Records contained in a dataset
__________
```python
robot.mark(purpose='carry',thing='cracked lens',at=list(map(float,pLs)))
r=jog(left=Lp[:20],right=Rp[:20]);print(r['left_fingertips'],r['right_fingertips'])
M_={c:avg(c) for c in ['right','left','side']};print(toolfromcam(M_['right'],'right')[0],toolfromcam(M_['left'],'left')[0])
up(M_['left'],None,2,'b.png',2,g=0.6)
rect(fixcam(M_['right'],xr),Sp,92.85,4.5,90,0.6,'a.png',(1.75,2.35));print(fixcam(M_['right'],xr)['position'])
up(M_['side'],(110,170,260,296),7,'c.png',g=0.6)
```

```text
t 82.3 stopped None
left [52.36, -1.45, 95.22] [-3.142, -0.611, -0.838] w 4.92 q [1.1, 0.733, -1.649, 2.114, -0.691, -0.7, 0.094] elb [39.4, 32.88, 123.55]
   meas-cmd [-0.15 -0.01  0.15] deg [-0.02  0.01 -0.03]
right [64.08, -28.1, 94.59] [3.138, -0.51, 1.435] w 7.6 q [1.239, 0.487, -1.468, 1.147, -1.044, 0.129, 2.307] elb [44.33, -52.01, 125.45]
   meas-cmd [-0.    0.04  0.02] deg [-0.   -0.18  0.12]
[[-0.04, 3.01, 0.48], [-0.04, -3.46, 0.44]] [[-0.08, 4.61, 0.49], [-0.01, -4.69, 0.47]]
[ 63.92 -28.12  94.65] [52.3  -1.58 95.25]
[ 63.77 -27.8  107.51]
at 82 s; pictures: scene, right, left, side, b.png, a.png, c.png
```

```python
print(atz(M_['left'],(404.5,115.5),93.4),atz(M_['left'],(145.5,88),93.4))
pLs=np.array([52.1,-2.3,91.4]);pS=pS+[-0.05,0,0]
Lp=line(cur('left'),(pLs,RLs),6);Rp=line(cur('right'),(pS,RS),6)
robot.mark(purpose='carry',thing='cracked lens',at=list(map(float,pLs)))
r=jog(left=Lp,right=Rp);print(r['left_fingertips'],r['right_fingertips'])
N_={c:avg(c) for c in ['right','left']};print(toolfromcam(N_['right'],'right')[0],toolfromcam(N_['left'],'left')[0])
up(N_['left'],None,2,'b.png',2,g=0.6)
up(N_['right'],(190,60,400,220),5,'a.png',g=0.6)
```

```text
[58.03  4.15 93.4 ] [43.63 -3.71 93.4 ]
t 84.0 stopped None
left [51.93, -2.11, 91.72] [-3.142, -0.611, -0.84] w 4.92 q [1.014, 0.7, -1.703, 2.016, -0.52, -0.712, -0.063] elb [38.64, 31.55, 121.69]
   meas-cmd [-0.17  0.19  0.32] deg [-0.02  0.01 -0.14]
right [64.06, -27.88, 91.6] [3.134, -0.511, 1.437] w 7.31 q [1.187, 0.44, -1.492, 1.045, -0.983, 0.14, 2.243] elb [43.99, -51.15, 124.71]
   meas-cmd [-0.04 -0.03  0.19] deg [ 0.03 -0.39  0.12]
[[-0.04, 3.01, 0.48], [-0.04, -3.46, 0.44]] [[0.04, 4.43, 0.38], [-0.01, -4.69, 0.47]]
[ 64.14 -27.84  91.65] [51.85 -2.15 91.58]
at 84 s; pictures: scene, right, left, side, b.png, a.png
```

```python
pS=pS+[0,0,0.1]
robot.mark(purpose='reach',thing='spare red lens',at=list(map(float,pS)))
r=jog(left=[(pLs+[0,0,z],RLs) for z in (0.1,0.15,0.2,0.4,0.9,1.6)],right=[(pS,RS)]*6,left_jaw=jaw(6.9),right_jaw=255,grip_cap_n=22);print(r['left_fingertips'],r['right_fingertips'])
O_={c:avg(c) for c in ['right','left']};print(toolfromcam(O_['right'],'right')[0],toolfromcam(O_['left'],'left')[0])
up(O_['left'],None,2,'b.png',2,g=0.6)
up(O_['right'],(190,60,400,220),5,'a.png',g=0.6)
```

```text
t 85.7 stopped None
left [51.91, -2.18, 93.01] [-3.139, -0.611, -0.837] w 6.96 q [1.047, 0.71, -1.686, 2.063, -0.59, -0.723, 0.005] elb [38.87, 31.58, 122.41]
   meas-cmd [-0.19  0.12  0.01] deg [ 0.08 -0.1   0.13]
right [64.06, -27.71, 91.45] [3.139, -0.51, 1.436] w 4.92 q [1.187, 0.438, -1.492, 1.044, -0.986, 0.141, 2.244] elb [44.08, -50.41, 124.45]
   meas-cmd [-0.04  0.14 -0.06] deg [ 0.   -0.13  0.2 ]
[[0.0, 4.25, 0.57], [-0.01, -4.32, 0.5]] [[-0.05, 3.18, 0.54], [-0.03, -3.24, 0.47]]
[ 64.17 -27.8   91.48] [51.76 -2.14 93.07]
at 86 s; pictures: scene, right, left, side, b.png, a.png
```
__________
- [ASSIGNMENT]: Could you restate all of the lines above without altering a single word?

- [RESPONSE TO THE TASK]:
```python
robot.mark(purpose='carry',thing='cracked lens',at=list(map(float,pLs)))
r=jog(left=Lp[:20],right=Rp[:20]);print(r['left_fingertips'],r['right_fingertips'])
M_={c:avg(c) for c in ['right','left','side']};print(toolfromcam(M_['right'],'right')[0],toolfromcam(M_['left'],'left')[0])
up(M_['left'],None,2,'b.png',2,g=0.6)
rect(fixcam(M_['right'],xr),Sp,92.85,4.5,90,0.6,'a.png',(1.75,2.35));print(fixcam(M_['right'],xr)['position'])
up(M_['side'],(110,170,260,296),7,'c.png',g=0.6)
```

```text
t 82.3 stopped None
left [52.36, -1.45, 95.22] [-3.142, -0.611, -0.838] w 4.92 q [1.1, 0.733, -1.649, 2.114, -0.691, -0.7, 0.094] elb [39.4, 32.88, 123.55]
   meas-cmd [-0.15 -0.01  0.15] deg [-0.02  0.01 -0.03]
right [64.08, -28.1, 94.59] [3.138, -0.51, 1.435] w 7.6 q [1.239, 0.487, -1.468, 1.147, -1.044, 0.129, 2.307] elb [44.33, -52.01, 125.45]
   meas-cmd [-0.    0.04  0.02] deg [-0.   -0.18  0.12]
[[-0.04, 3.01, 0.48], [-0.04, -3.46, 0.44]] [[-0.08, 4.61, 0.49], [-0.01, -4.69, 0.47]]
[ 63.92 -28.12  94.65] [52.3  -1.58 95.25]
[ 63.77 -27.8  107.51]
at 82 s; pictures: scene, right, left, side, b.png, a.png, c.png
```

```python
print(atz(M_['left'],(404.5,115.5),93.4),atz(M_['left'],(145.5,88),93.4))
pLs=np.array([52.1,-2.3,91.4]);pS=pS+[-0.05,0,0]
Lp=line(cur('left'),(pLs,RLs),6);Rp=line(cur('right'),(pS,RS),6)
robot.mark(purpose='carry',thing='cracked lens',at=list(map(float,pLs)))
r=jog(left=Lp,right=Rp);print(r['left_fingertips'],r['right_fingertips'])
N_={c:avg(c) for c in ['right','left']};print(toolfromcam(N_['right'],'right')[0],toolfromcam(N_['left'],'left')[0])
up(N_['left'],None,2,'b.png',2,g=0.6)
up(N_['right'],(190,60,400,220),5,'a.png',g=0.6)
```

```text
[58.03  4.15 93.4 ] [43.63 -3.71 93.4 ]
t 84.0 stopped None
left [51.93, -2.11, 91.72] [-3.142, -0.611, -0.84] w 4.92 q [1.014, 0.7, -1.703, 2.016, -0.52, -0.712, -0.063] elb [38.64, 31.55, 121.69]
   meas-cmd [-0.17  0.19  0.32] deg [-0.02  0.01 -0.14]
right [64.06, -27.88, 91.6] [3.134, -0.511, 1.437] w 7.31 q [1.187, 0.44, -1.492, 1.045, -0.983, 0.14, 2.243] elb [43.99, -51.15, 124.71]
   meas-cmd [-0.04 -0.03  0.19] deg [ 0.03 -0.39  0.12]
[[-0.04, 3.01, 0.48], [-0.04, -3.46, 0.44]] [[0.04, 4.43, 0.38], [-0.01, -4.69, 0.47]]
[ 64.14 -27.84  91.65] [51.85 -2.15 91.58]
at 84 s; pictures: scene, right, left, side, b.png, a.png
```

```python
pS=pS+[0,0,0.1]
robot.mark(purpose='reach',thing='spare red lens',at=list(map(float,pS)))
r=jog(left=[(pLs+[0,0,z],RLs) for z in (0.1,0.15,0.2,0.4,0.9,1.6)],right=[(pS,RS)]*6,left_jaw=jaw(6.9),right_jaw=255,grip_cap_n=22);print(r['left_fingertips'],r['right_fingertips'])
O_={c:avg(c) for c in ['right','left']};print(toolfromcam(O_['right'],'right')[0],toolfromcam(O_['left'],'left')[0])
up(O_['left'],None,2,'b.png',2,g=0.6)
up(O_['right'],(190,60,400,220),5,'a.png',g=0.6)
```

```text
t 85.7 stopped None
left [51.91, -2.18, 93.01] [-3.139, -0.611, -0.837] w 6.96 q [1.047, 0.71, -1.686, 2.063, -0.59, -0.723, 0.005] elb [38.87, 31.58, 122.41]
   meas-cmd [-0.19  0.12  0.01] deg [ 0.08 -0.1   0.13]
right [64.06, -27.71, 91.45] [3.139, -0.51, 1.436] w 4.92 q [1.187, 0.438, -1.492, 1.044, -0.986, 0.141, 2.244] elb [44.08, -50.41, 124.45]
   meas-cmd [-0.04  0.14 -0.06] deg [ 0.   -0.13  0.2 ]
[[0.0, 4.25, 0.57], [-0.01, -4.32, 0.5]] [[-0.05, 3.18, 0.54], [-0.03, -3.24, 0.47]]
[ 64.17 -27.8   91.48] [51.76 -2.14 93.07]
at 86 s; pictures: scene, right, left, side, b.png, a.png
```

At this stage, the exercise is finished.